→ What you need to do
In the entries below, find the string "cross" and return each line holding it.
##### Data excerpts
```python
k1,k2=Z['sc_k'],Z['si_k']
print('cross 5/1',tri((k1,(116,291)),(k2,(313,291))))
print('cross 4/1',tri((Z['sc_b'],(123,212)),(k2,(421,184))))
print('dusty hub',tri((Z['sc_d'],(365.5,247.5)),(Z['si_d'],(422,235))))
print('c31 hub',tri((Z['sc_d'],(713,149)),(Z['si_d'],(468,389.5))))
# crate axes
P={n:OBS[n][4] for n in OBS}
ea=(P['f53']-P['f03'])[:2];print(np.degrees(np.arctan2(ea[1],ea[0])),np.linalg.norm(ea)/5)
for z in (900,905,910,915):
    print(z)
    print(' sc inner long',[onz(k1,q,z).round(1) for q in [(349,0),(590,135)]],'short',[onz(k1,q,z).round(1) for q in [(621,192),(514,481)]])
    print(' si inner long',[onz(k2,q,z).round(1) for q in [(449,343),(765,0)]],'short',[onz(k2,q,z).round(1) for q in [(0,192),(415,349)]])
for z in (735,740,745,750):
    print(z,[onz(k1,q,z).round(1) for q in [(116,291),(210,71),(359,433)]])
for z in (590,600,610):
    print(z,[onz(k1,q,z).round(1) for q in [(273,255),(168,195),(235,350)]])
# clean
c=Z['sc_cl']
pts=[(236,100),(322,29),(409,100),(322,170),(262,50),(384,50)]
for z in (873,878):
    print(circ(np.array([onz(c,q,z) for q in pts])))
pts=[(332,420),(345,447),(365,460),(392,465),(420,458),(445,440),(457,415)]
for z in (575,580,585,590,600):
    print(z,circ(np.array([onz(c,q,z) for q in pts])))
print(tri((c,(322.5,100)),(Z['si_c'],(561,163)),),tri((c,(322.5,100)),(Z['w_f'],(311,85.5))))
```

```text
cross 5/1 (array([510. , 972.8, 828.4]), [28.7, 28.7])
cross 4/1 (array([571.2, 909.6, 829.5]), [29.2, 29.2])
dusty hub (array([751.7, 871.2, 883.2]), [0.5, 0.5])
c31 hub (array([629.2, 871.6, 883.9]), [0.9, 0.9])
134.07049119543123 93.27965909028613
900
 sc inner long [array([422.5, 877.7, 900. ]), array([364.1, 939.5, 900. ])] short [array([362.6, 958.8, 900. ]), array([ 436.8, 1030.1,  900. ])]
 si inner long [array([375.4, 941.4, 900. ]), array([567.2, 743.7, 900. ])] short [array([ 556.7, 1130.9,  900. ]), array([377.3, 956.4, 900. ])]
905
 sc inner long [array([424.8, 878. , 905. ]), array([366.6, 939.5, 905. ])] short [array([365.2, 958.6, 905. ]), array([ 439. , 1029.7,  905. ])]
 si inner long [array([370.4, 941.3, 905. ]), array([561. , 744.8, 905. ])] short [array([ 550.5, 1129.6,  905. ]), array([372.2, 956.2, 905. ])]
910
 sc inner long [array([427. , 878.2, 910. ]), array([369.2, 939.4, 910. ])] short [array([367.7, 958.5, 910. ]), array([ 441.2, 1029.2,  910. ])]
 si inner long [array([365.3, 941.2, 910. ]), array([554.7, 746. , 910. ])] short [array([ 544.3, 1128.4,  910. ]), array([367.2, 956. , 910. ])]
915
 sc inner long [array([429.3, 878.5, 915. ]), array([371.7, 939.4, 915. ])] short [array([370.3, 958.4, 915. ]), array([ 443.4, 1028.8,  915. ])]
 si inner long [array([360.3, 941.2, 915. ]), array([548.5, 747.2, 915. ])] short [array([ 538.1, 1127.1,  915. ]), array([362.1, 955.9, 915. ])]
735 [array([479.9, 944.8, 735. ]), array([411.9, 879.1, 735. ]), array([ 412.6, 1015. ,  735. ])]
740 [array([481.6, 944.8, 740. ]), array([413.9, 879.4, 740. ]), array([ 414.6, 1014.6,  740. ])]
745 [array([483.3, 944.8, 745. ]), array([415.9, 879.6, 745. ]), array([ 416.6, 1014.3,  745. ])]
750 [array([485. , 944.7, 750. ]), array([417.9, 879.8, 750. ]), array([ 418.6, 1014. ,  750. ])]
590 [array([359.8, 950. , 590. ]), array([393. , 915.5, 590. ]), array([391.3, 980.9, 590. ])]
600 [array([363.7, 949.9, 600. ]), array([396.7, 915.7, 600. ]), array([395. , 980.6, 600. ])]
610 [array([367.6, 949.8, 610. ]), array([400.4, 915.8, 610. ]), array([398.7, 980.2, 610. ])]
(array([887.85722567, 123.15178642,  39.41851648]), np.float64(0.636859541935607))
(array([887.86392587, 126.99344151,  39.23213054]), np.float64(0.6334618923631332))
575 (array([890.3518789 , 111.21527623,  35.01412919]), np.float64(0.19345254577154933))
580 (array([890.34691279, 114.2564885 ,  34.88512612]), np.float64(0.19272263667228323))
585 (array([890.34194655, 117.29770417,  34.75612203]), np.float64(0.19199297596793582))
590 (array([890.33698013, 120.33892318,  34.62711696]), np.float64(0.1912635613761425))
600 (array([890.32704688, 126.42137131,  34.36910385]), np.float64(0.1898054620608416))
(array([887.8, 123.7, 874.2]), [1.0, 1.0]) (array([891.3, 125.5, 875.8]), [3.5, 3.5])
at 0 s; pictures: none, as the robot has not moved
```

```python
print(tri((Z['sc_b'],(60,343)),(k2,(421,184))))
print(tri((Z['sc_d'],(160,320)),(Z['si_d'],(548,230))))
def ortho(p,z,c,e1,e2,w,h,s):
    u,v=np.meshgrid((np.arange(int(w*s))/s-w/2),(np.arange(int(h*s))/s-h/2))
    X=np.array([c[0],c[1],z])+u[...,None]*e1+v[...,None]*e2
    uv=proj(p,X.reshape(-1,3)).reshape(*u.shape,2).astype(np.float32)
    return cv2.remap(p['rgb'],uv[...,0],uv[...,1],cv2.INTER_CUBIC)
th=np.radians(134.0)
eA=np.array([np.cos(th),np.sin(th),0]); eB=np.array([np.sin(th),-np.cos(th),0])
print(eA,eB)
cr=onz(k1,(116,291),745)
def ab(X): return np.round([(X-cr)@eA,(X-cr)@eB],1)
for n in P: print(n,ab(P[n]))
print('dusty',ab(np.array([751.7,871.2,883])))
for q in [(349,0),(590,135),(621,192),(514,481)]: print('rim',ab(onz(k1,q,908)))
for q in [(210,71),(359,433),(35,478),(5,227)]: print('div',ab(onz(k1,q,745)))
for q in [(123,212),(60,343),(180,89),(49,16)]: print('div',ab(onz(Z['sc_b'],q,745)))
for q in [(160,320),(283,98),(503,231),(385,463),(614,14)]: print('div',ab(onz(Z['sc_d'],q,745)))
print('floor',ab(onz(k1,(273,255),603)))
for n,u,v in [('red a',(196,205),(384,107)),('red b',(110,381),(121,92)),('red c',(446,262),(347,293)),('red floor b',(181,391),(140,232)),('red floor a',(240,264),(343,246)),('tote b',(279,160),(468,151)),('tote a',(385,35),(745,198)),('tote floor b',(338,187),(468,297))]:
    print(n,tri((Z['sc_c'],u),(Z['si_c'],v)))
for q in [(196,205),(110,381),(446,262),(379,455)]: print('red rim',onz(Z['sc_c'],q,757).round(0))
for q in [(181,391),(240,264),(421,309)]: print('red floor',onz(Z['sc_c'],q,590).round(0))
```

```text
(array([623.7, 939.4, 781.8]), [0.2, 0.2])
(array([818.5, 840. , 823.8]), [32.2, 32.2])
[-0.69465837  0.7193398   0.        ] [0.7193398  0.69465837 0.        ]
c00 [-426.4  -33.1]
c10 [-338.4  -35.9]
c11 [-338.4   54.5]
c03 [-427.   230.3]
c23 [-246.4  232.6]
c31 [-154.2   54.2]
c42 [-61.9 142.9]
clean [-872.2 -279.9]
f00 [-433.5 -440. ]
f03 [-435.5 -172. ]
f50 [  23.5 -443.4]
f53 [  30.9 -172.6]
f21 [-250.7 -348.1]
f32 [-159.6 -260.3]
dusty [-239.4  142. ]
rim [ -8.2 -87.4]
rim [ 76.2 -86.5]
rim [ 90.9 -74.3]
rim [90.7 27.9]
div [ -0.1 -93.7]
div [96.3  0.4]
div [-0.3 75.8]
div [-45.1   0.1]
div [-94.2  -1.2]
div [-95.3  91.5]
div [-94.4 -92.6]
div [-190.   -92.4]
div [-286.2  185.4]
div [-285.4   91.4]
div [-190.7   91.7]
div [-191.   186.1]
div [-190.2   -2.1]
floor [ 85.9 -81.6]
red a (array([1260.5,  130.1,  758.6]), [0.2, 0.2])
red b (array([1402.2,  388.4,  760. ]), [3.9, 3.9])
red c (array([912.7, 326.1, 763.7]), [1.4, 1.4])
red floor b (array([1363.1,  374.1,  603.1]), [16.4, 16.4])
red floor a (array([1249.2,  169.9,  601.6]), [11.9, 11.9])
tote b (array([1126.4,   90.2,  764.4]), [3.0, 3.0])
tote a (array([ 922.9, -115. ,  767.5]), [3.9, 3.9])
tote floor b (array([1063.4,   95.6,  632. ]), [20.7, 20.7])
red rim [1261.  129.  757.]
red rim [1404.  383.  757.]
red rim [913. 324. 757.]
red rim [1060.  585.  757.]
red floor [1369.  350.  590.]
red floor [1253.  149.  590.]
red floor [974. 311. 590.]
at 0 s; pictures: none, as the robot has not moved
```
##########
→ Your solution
print('cross 5/1',tri((k1,(116,291)),(k2,(313,291))))
print('cross 4/1',tri((Z['sc_b'],(123,212)),(k2,(421,184))))
cross 5/1 (array([510. , 972.8, 828.4]), [28.7, 28.7])
cross 4/1 (array([571.2, 909.6, 829.5]), [29.2, 29.2])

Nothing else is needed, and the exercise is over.